Kavli Affiliate: Irfan Siddiqi
| First 5 Authors: Larry Chen, Kan-Heng Lee, Chuan-Hong Liu, Brian Marinelli, Ravi K. Naik
| Summary:
State-of-the-art superconducting quantum processors containing tens to
hundreds of qubits have demonstrated the building blocks for realizing
fault-tolerant quantum computation. Nonetheless, a fundamental barrier to
scaling further is the prevalence of fluctuating quantum two-level system (TLS)
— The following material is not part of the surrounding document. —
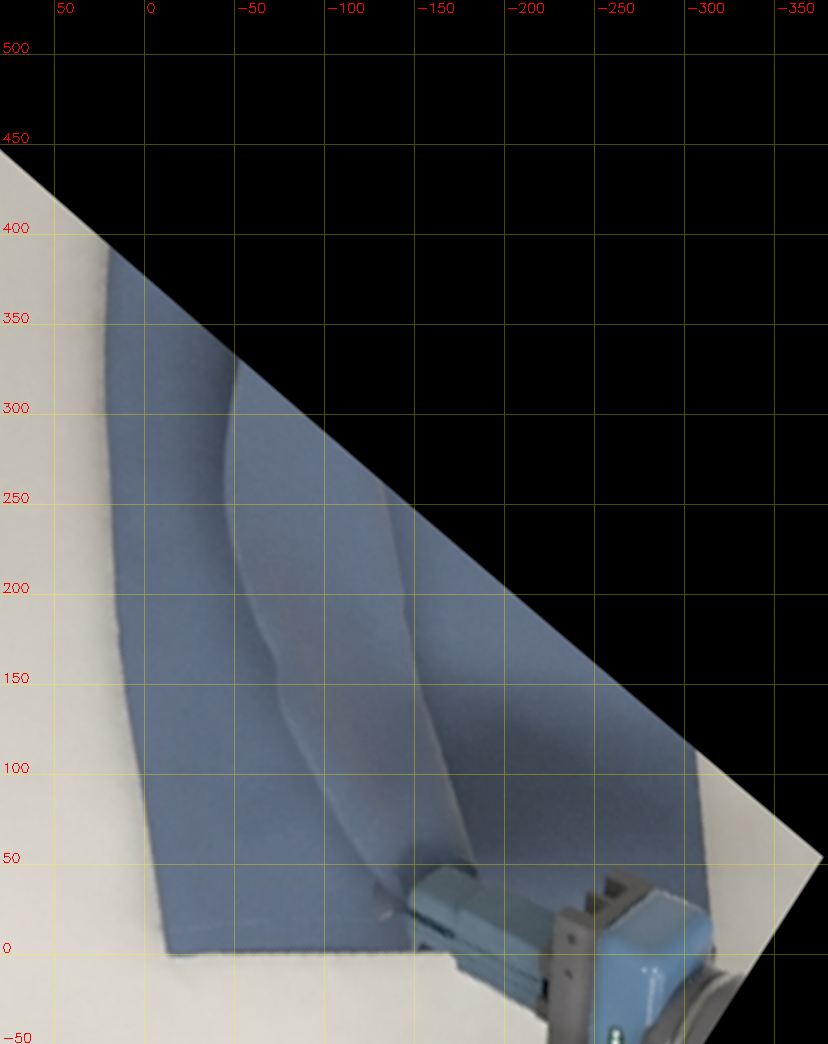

defects that can couple resonantly to qubits, causing excess decoherence and
enhanced gate errors. Here we introduce a scalable architecture for
site-specific and in-situ manipulation of TLS frequencies out of the spectral
vicinity of our qubits. Our method is resource efficient, combining TLS
frequency tuning and universal single qubit control into a single on-chip
control line per qubit. We independently control each qubit’s dissipative
environment to dynamically improve both qubit coherence times and single qubit
gate fidelities — with a constant time overhead that does not scale with the
device size. Over a period of 40 hours across 6 qubits, we demonstrate a $36%$
improvement in average single qubit error rates and a $17%$ improvement in
average energy relaxation times. Critically, we realize a 4-fold suppression in
the occurrence of TLS-induced performance outliers, and a complete reduction of
simultaneous outlier events. These results mark a significant step toward
overcoming the challenges that TLS defects pose to scaling superconducting
quantum processors.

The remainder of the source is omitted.